Elle : Quand vous êtes dans une situation donnée, dans un pays, lors d’un voyage, vous privilégiez quoi ?
La photo de paysage, le portrait, la photo de rue ?

Lui (en anglais) : Dans ma tête je suis photographe, avant tout. Je comprends que ces catégories existent parce que parfois il faut classer les genres, mais quand je fais des photos, les catégories n’existent pas.

Elle, c’est une lectrice, sur le stand Nikon Passion lors du Salon de la Photo 2018.

Lui, c’est Michael Freeman, le photographe dont je vous parle souvent et que j’interviewais ce jour-là.

La Lettre photographie de Jean-Christophe Dichant - Développez votre regard de photographe

Pourquoi je cite cette anecdote

J’ai deux raisons.

La première raison, c’est que je suis fan de Michael Freeman.

Avoir la possibilité de l’interviewer, pendant une heure, était un des grands moments de ma vie de photographe.

J’en ai même joué au gamin en réclamant une signature sur son dernier livre.

Pouvoir échanger avec un photographe qui a un tel parcours est un plaisir incroyable.

La seconde raison, c’est ce que Freeman vous dit quand il dit cela.

Faire des photos qui vous plaisent c’est ne pas vous donner de limites.

L’important n’est pas de dire « je fais du paysage/portrait/macro/… et là où je suis il n’y en a pas. »

L’important c’est votre regard sur le monde qui vous entoure.

Quel qu’il soit.

Votre regard de photographe est unique.

Votre regard n’est pas celui des autres.

Votre regard se nourrit de votre parcours personnel, de vos expériences passées, de votre sensibilité.

L’important n’est pas de savoir si vous avez le bon appareil photo, le bon objectif ou le bon logiciel.

L’important c’est de porter l’œil au viseur.
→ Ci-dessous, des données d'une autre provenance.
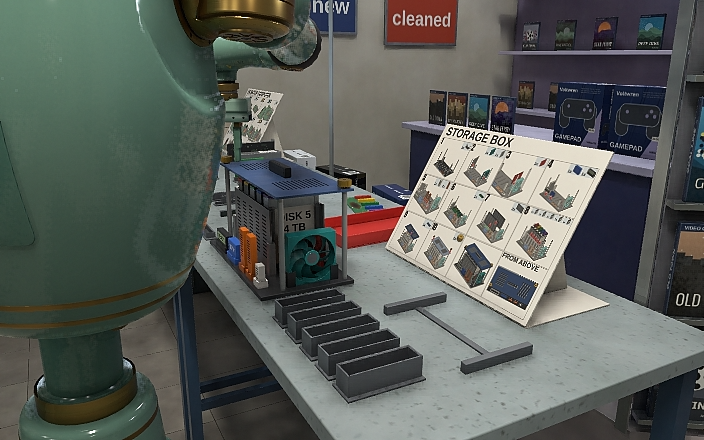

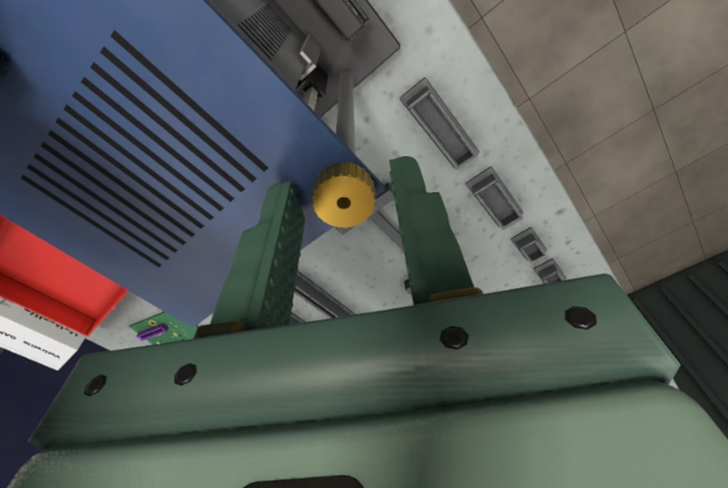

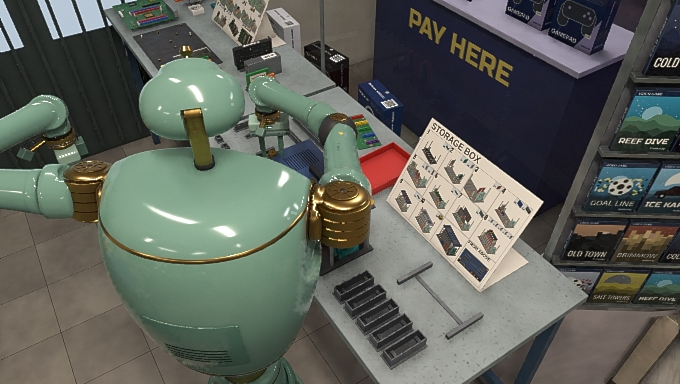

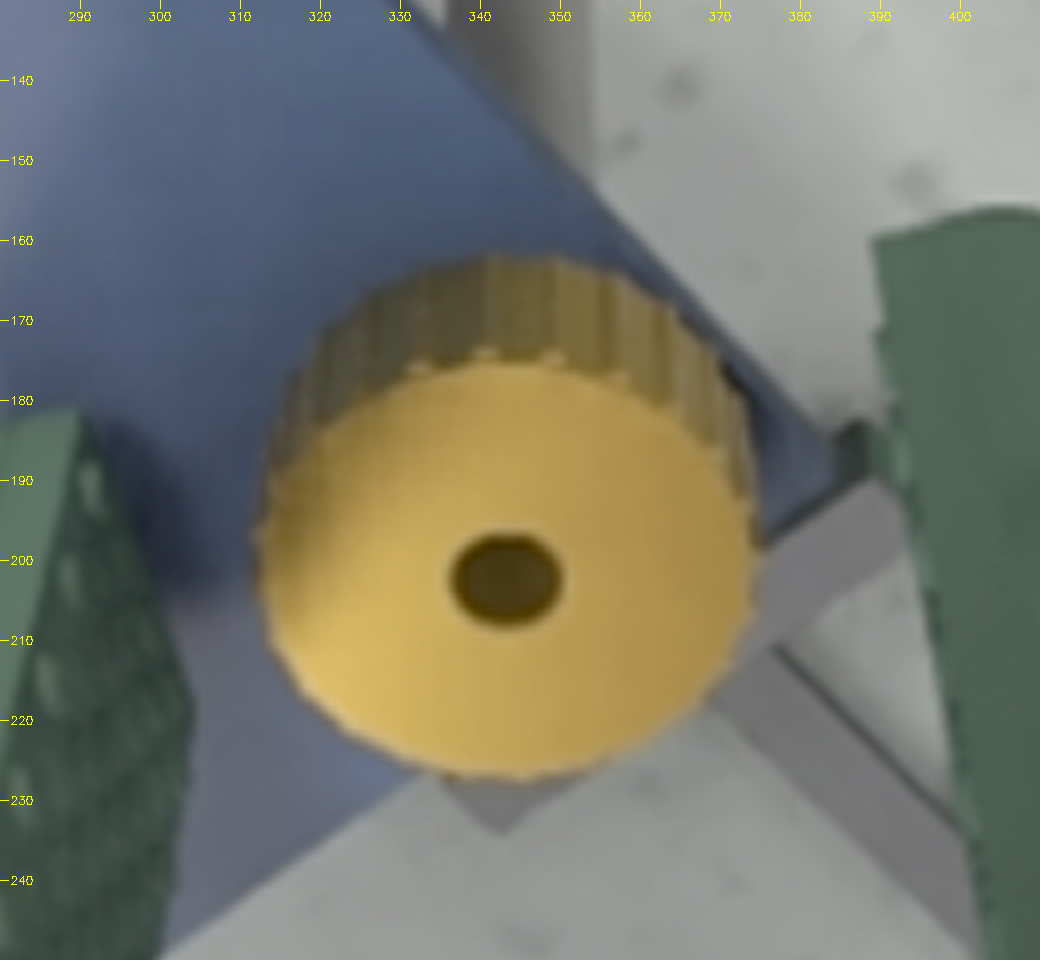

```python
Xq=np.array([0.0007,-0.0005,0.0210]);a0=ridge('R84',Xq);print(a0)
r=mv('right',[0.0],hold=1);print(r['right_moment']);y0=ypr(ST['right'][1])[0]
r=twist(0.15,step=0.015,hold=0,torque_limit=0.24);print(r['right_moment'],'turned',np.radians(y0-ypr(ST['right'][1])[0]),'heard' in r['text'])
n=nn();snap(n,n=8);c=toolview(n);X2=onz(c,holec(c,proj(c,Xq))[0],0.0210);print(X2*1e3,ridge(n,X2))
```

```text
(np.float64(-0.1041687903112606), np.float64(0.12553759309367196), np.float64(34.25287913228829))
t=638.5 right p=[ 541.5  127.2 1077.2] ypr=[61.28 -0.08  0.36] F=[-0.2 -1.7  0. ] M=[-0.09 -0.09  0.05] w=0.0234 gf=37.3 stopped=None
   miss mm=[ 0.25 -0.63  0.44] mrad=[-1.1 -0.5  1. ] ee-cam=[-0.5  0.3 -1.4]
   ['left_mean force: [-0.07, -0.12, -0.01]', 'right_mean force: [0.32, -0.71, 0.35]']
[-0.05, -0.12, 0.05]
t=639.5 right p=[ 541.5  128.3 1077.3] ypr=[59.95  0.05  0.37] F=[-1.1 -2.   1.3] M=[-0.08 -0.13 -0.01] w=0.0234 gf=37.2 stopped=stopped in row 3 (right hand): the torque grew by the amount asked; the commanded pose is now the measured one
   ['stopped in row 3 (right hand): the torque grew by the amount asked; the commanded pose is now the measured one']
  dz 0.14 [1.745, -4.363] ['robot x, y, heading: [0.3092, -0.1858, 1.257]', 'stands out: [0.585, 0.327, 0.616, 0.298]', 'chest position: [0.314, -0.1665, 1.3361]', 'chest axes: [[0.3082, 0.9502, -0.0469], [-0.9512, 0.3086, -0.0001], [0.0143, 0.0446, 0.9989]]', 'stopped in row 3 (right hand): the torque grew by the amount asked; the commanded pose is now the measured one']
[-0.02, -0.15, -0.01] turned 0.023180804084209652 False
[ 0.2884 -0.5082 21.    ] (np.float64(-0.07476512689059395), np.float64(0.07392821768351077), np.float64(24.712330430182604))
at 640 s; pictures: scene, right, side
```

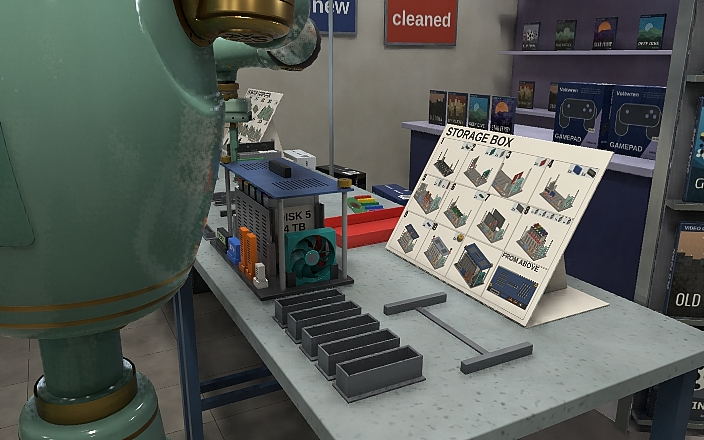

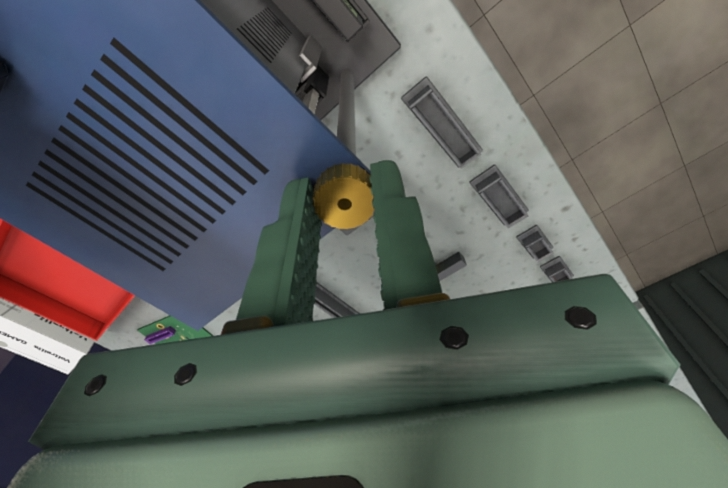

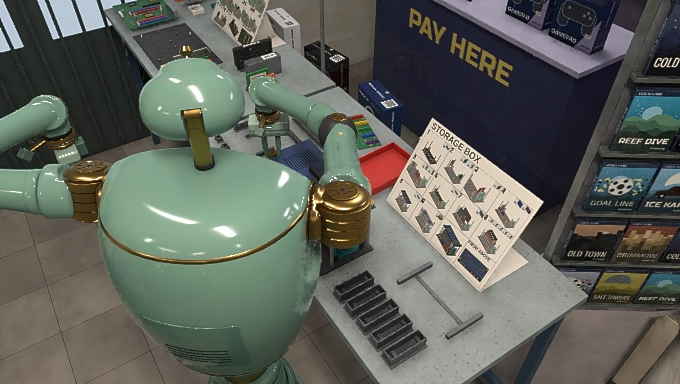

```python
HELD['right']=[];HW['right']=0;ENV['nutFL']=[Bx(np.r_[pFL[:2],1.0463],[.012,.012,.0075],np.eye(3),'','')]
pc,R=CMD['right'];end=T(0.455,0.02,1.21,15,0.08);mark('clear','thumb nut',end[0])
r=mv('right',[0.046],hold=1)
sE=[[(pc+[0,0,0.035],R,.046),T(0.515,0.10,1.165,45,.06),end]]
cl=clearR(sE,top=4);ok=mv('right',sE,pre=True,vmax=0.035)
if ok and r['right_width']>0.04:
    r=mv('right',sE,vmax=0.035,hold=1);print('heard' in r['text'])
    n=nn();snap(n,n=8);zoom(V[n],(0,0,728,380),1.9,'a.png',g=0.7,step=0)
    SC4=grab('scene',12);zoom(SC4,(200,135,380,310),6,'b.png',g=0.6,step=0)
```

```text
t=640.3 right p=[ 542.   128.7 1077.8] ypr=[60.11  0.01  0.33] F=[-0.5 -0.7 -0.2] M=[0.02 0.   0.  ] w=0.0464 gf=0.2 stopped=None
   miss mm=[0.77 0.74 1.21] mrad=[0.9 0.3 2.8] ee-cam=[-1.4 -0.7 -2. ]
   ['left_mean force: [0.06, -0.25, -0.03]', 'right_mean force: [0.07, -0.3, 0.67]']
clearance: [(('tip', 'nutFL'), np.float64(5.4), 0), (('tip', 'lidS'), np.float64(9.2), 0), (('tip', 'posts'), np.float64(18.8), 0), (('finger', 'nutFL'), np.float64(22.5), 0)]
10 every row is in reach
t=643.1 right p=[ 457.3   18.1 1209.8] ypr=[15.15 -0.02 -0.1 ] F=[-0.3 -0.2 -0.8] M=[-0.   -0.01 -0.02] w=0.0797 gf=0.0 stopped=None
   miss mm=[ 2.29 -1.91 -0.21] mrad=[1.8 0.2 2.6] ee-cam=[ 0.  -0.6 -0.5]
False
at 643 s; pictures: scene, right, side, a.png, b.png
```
C’est ce que vous voyez et comment vous le voyez.

Je vous avoue que depuis cette rencontre, ma pratique photo a changé.

Je me replonge dans les livres de Freeman qui m’ont déjà tant apporté.

Avec, en tête, tout ce que nous nous sommes dit pendant l’interview.

Parlez photographie

Parler photographie avec un tel photographe ça change mon approche.

Cela m’aide à me construire, à développer ma démarche.

A avoir l’esprit ouvert, à être à l’écoute, à ne pas rester bloqué sur mes idées.

Si cela vous intéresse, voici ma présentation du livre que Michael Freeman m’a signé :

L’esprit du photographe

Ne passez pas à côté de textes comme celui-ci, c’est ce qui vous fera avancer.

Il y a bien d’autres livres de photographes à étudier, mais pour les étudier il faut comprendre le contexte qui les a poussés à être photographes.

Les guides pratiques ne vous aident pas.

Ne négligez pas la maîtrise de votre appareil photo, mais n’y passez pas trop de temps.

Observez, réfléchissez, créez.

Développez votre regard de photographe.